Au pays, la majorité silencieuse, horrifiée par les images qui défilent chaque soir sur les téléviseur et fatiguée de l'inflation qui ronge l'économie, réclame la fin de cette guerre coûteuse et le retour des G.I.

C'est dans ce climat électrique que Nixon doit manœuvrer pour construire une «Paix dans l'honneur». Pragmatique, il tentera de satisfaire une opinion publique qui réclame le retour des "Boy's", tout en évitant l'humiliation d'une capitulation qui donnerait raison au bloc communiste. 


Nixon : le désengagement

Le 20 janvier 1969, Richard Nixon prête serment comme 37e président des États-Unis. Il sait que la grande tâche de son mandat est de mettre fin à la guerre au Vietnam, mais il ne peut pas partir en laissant le Sud-Vietnam tomber immédiatement.

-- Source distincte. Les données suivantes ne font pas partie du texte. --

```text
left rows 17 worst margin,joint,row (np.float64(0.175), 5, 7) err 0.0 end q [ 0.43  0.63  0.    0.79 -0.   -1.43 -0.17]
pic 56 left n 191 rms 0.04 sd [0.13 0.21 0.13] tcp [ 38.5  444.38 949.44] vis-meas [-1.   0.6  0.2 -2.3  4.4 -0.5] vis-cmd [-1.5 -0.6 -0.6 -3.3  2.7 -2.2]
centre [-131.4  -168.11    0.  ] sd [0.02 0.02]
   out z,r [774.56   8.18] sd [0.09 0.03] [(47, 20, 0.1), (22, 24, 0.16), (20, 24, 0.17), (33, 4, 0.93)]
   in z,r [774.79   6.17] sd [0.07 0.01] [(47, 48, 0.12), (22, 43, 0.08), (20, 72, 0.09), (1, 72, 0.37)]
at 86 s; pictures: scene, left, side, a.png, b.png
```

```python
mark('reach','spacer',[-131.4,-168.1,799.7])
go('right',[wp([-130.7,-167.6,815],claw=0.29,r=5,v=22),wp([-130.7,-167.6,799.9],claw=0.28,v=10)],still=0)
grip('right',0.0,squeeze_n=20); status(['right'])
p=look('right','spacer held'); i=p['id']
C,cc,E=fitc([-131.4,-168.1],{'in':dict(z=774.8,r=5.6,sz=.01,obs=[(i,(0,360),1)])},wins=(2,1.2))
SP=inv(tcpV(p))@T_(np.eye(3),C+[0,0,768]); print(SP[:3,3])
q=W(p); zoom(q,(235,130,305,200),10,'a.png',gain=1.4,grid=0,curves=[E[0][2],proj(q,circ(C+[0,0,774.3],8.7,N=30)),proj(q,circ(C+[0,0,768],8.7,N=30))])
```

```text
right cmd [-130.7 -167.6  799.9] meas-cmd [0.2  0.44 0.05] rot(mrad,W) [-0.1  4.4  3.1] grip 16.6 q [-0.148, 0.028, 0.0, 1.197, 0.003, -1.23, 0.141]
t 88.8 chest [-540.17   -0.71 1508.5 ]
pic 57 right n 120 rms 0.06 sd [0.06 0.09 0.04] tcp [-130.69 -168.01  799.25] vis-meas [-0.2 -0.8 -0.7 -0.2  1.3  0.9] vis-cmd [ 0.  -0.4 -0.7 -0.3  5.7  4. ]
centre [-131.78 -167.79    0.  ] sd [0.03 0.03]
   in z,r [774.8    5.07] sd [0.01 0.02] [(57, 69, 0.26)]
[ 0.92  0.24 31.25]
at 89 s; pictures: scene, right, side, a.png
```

Ce serait admettre que des dizaines de milliers de soldats américains sont morts pour rien, que vingt ans d'engagement ont produit une défaite totale, que la théorie des dominos était une chimère.

Surtout, si l'Amérique donne l'impression de quitter le Vietnam impuissante et battue, elle renvoie une image de faiblesse qui pourrait entâcher son honneur et surtout sa crédibilité à l'international. Nixon le dit lui-même : 

«Je ne serai pas le premier président américain à perdre une guerre.»



Richard Nixon en Pennsylvanie, pendant sa campagne.
Il a été élu avec la promesse d'arrêter la Guerre au Vietnam, mais il est pragmatique : le retrait des États-Unis doit se dérouler progressivement, pour montrer que l'Amérique garde le contrôle.

Partir sans perdre

Nixon opte pour un compromis : la "Vietnamisation". Il s'agit de transférer progressivement la responsabilité des combats à l'armée sud-vietnamienne tout en retirant les soldats américains. 

Les Vietnamiens se battront pour leur propre pays. La guerre continuera, mais elle ne coûtera plus la vie à des américains.



Soldats du Sud lors de l'offensive du Têt. 

Le problème est celui qu'on a vu avec Bảo Đại, avec Diem, avec tous les gouvernements de Saigon qui se sont succédé depuis 1954 : l'État Sud-Vietnamien est faible. 

L'armée du Sud dispose de matériel américain et d'une bonne formation, mais elle n'a pas de cause mobilisatrice puissante. Elle est commandée par des officiers souvent corrompus, et combat pour un gouvernement qui n'a jamais réussi à s'ancrer dans la population.

En face, l'Armée du Nord et le FNL sont moins bien équipées, mais sont composées de soldats déterminés et prêts à mourir pour leur cause.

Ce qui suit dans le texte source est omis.